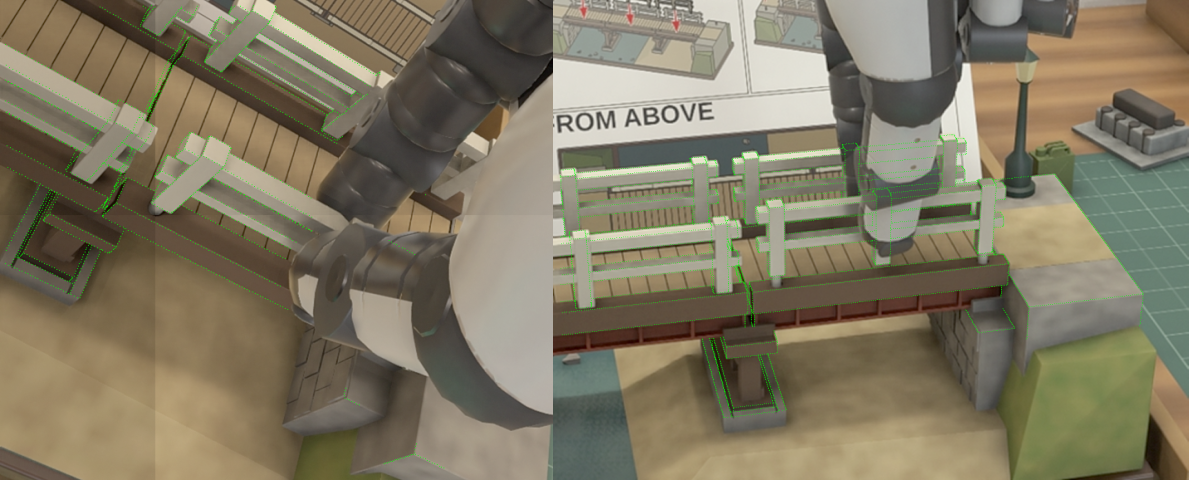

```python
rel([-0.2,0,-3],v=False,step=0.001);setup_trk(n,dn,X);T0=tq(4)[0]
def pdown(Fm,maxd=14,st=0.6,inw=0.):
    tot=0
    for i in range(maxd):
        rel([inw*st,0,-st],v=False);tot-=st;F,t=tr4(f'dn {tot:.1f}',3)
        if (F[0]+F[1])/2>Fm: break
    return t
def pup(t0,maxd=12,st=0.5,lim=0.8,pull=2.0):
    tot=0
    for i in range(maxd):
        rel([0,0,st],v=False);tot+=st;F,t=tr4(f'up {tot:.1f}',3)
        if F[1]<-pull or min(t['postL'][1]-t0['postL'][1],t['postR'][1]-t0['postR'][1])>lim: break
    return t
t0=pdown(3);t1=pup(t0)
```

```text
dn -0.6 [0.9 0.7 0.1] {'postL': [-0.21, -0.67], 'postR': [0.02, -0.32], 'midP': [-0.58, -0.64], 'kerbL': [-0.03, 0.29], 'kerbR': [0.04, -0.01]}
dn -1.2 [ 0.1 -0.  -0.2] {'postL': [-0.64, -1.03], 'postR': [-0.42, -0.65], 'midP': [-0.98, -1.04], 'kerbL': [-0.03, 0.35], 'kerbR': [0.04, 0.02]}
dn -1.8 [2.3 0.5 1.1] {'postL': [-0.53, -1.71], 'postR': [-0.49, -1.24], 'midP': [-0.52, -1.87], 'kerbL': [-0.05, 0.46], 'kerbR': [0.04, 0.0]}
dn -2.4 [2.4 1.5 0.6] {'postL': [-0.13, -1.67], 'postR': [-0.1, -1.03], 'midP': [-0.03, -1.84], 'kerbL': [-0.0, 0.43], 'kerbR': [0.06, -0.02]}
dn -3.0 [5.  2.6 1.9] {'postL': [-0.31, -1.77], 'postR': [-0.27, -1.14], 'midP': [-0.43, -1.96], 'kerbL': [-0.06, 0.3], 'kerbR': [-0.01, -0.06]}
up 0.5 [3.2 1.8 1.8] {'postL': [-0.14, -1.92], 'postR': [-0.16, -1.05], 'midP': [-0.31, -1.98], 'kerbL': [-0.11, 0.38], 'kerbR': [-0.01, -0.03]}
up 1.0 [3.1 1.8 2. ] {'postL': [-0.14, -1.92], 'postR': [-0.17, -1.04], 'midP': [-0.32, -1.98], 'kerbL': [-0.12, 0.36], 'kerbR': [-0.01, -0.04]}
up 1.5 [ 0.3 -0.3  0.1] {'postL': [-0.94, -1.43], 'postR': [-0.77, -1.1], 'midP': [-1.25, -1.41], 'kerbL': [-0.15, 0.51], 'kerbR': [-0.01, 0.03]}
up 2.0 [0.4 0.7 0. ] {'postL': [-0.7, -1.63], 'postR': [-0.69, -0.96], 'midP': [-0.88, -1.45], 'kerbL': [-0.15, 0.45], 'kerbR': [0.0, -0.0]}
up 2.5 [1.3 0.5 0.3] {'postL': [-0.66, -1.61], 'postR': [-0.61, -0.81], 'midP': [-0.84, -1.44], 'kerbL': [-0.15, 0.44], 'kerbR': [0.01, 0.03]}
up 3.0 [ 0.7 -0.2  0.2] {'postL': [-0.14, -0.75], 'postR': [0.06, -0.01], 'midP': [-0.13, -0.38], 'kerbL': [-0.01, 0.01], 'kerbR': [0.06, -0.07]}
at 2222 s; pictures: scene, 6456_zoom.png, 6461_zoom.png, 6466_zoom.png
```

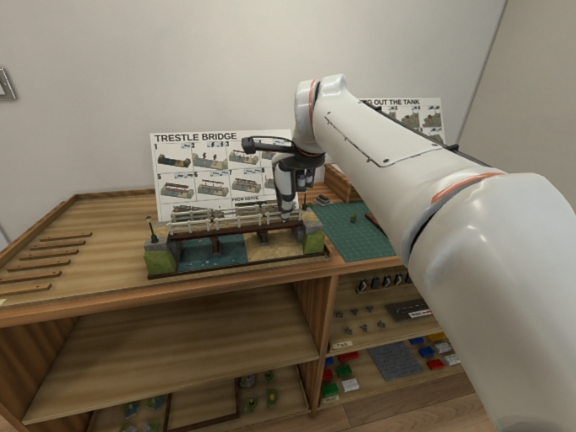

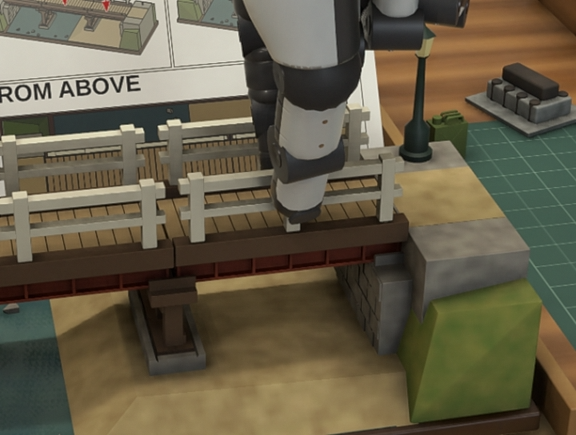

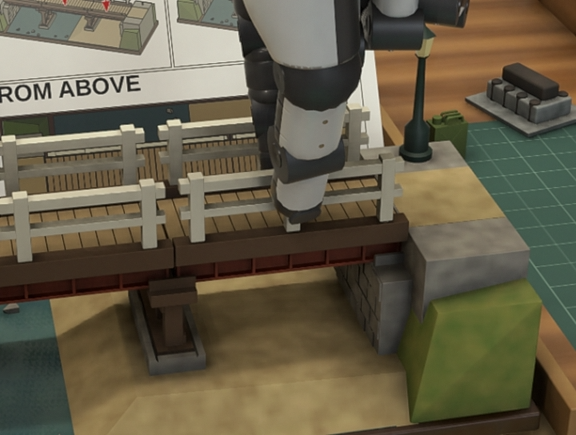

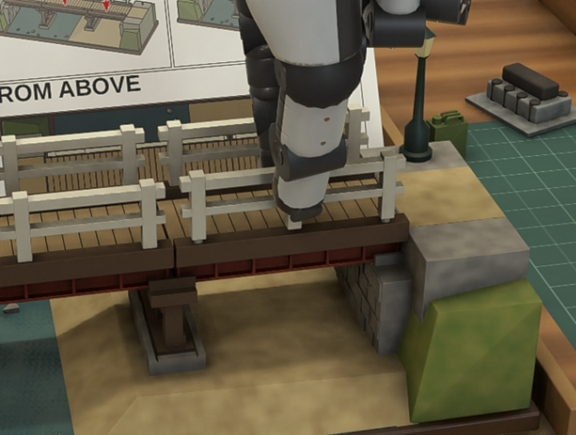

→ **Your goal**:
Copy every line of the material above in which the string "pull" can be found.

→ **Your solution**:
def pup(t0,maxd=12,st=0.5,lim=0.8,pull=2.0):
        if F[1]<-pull or min(t['postL'][1]-t0['postL'][1],t['postR'][1]-t0['postR'][1])>lim: break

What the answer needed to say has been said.